Now for any mums (and dads) reading this, that were faced with the same fate and chose to continue with their pregnancy, please believe me when I say, I mean no disrespect and I acknowledge that it would have also been a tough choice to make, and I know you would have made the best decision for your family at that time, with the information you had and I think that is also very brave.
This is obviously a sensitive topic and I understand it is human nature to jump to opinions and judgments.
But this is because there is little to no education that this might be a 'decision' you may one day have to consider for your little bundle of joy, until you get called into that little room at the hospital, where you know bad things happen and the impending doom hits you in the face and your forced with two terrible ‘options’, that don't even feel like options because they both have a devastating outcome. The worst possible news to receive that your brain cant even comprehend.
You are asked to consider both options, continue or terminate your pregnancy.
You reluctantly agree to the hardest most heartbreaking thing you could ever fathom wishing they would just take you instead.
Then you are forced to go home and wait...
Wait for them to be ready to schedule you in for the worst appointment of your life.
Then you give birth to your silent and still baby who was already making their way to heaven.
And then you have to let them go.
It's the worst possible pain to go through.
But it does happen, and it happens to a lot more couples than you would imagine.

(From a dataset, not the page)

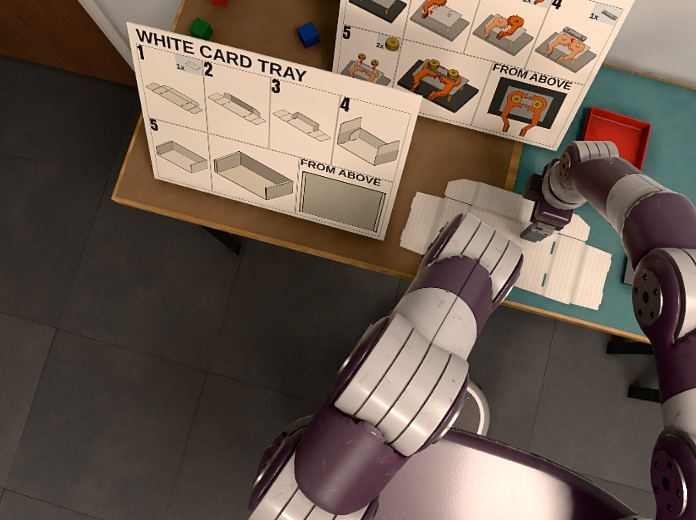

Then you have to relive the nightmare in your sleep over and over again. It never leaves you. We are just two normal healthy people, and this happened to us.

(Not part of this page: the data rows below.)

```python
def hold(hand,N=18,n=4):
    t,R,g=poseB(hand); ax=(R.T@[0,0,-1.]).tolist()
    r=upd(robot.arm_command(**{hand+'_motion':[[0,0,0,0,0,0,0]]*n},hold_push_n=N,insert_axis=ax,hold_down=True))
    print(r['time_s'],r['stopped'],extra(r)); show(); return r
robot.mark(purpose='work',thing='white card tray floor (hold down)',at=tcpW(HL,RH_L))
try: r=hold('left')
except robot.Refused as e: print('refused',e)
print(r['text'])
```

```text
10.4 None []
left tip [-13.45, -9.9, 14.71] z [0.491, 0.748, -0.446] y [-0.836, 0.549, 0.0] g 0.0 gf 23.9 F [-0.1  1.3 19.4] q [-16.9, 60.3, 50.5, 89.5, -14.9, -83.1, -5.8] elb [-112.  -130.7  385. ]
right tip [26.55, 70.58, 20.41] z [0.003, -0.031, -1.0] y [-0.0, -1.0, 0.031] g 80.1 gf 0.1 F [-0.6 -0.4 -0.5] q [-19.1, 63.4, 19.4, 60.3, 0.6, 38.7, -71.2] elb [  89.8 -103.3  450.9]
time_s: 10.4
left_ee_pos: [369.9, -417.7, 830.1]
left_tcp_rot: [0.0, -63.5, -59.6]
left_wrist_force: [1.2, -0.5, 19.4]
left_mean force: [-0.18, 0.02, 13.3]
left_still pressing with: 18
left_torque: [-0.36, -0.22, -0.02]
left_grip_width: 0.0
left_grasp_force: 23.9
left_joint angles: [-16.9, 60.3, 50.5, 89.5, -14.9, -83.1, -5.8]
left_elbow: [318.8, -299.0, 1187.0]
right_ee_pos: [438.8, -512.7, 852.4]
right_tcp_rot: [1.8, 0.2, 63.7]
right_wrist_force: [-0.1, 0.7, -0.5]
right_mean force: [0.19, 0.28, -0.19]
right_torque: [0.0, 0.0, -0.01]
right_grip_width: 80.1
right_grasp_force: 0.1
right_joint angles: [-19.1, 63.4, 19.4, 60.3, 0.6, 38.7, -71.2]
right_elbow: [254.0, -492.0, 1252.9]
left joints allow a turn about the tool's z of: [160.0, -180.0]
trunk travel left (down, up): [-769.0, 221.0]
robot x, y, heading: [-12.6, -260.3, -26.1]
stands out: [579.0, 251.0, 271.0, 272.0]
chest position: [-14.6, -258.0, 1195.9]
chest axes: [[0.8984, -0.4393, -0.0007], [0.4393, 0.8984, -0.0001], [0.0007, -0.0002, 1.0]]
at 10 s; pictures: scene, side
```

Just to help put it into perspective, Chayce was born on Christmas Eve 2020 in a Melbourne hospital, and there was a couple in the hospital room next door to us, going through the exact same thing, at the exact same time.
I wish I could have gone in there and gave them both a big hug. I often think about them and wonder how they are doing.

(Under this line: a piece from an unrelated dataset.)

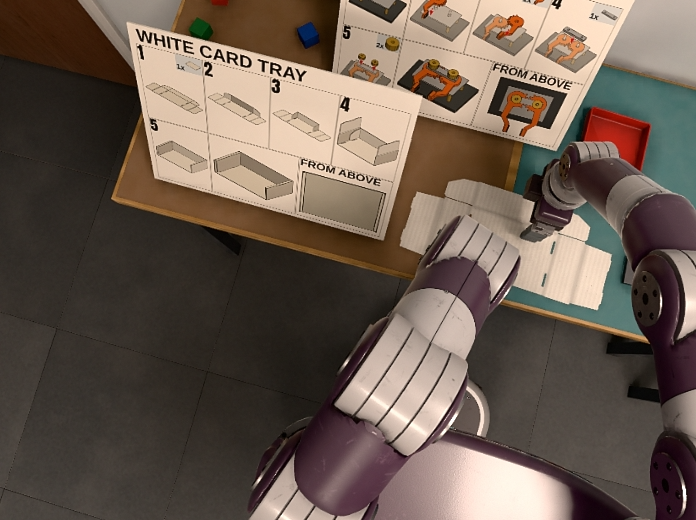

The most frustrating part, is I cant even find a solid Australian statistic for the poor parents who have gone down this road. So that there tells you exactly the lack of interest our society has around this topic.
Hence my mission. No matter how uncomfortable it gets.
No matter how many people express their disapproval.
No matter how many times I receive an insensitive comment or someone unfollows me because they feel offended. I’ll be here, talking about the topic nobody wants to talk about.
Because it happened to us, it happened to my Chayce.
And this devastating truth happens to a lot of other families. And I feel it’s important that these heartbroken families know that they are not alone and that not everybody is going to negatively judge them for making the BIGGEST sacrifice they’ll ever have to make, purely out of love.
I, more than anyone hate the fact that this is now my life story.
It doesn’t sit well with me either that I have to live the rest of my life without our first born.
But we did it for him. Because the alternative option would have been even more cruel to live with, for both Chayce and us, as his parents.
I see you TFMR mummas and I am always here if you need x
Tayla as hard as it is for you to post you are helping offers. Don’t stop talking about little Chayce. He is a huge part of your family. He is a huge part of your families life. Before Chayce I never knew about TFMR. Your blog is helping you, helping others. And it is helping your family understand how you are feeling. 💙💚🦋
Sending love and hugs xxx we went through this back in July 2006 with our beautiful princess Hannah Grace at just 16 weeks. Our gorgeous girl who was far too precious for this earth.